Over the last 10 years, the private credit market has exploded with larger funds and new entrants creating the need for all mezzanine debt lenders to have specialized strategies to compete. Some funds have cleverly blurred the line between lender and equity investor by adopting an equity heavy approach. These types of deals start out as traditional mezzanine debt deals from a warrant percentage. Over time the lender seeks to dramatically increase their warrant ownership percentage, in some cases up to 25% of the total shares. These deals tend to be direct lending type deals where the lender is the single provider of debt capital to the company. The lender starts out with a small single digit warrant position but then rachets it up when providing additional funding.
In many cases, the additional pricing is justified by the additional risk the lender is assuming. Yet, too often, the lender pushes for increased equity pricing regarding of the risk equation. This move shows the true colors of the lender.
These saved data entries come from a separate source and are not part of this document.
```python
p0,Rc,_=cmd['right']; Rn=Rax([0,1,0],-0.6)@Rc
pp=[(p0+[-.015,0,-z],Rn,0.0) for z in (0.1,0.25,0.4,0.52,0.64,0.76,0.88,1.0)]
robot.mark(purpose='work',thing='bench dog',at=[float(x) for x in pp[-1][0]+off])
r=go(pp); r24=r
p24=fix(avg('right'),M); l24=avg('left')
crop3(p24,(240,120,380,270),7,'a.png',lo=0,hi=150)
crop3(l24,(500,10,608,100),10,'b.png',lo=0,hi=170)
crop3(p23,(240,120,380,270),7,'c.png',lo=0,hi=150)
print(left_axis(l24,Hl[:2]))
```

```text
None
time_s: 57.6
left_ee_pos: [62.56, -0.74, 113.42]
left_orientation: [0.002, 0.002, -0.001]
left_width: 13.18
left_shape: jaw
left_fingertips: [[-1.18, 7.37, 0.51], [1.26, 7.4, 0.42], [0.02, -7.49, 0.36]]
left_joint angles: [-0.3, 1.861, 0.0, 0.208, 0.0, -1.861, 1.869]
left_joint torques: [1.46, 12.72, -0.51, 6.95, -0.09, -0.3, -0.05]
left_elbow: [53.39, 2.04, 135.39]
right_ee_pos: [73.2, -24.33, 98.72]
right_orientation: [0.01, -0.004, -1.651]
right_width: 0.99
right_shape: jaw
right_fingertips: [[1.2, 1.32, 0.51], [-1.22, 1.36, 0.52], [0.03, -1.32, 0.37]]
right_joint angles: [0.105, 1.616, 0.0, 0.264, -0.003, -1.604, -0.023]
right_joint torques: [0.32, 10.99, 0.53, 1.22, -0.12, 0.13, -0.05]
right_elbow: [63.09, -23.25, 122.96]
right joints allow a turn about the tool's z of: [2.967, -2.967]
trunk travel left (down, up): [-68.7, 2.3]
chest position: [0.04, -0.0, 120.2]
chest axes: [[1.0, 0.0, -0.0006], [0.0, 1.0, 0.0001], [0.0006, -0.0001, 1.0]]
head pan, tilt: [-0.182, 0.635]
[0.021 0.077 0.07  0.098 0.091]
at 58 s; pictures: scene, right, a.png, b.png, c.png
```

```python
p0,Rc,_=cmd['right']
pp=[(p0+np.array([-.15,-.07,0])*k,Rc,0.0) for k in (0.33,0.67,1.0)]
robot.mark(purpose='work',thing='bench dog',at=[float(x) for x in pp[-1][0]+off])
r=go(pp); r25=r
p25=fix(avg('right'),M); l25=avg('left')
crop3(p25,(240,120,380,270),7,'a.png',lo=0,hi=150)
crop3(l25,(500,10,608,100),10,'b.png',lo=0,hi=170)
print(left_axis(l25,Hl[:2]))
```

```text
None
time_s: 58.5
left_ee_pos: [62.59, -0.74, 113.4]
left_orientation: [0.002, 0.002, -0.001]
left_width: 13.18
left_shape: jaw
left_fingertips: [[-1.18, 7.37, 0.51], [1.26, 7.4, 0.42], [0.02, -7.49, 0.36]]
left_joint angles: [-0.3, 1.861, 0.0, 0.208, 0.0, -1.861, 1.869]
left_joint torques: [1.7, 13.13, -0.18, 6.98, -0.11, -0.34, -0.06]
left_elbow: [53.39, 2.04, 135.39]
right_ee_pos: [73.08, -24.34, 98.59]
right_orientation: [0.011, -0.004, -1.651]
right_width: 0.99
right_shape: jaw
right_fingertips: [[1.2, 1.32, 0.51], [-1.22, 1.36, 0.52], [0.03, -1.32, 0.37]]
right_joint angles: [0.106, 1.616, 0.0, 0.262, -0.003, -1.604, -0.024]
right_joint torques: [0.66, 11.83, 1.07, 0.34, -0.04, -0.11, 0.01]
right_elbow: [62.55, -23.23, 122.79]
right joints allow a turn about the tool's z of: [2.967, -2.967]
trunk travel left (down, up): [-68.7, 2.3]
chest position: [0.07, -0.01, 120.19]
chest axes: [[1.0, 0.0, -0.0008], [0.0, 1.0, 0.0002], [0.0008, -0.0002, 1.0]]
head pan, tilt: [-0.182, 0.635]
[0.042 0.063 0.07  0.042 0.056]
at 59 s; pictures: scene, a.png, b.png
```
They are not acting in a manner consistent with traditional mezzanine debt practices. They are really an equity investor, seeking premium returns at low levels of risk. Most acquiring companies do not want their lender to also be a significant equity owner of the company as it eventually becomes too expensive to fund continued growth. The key to avoiding this misalignment is to ensure the mezzanine debt lender is a dyed in the wool mezzanine player, and not an equity wolf in sheep’s clothing.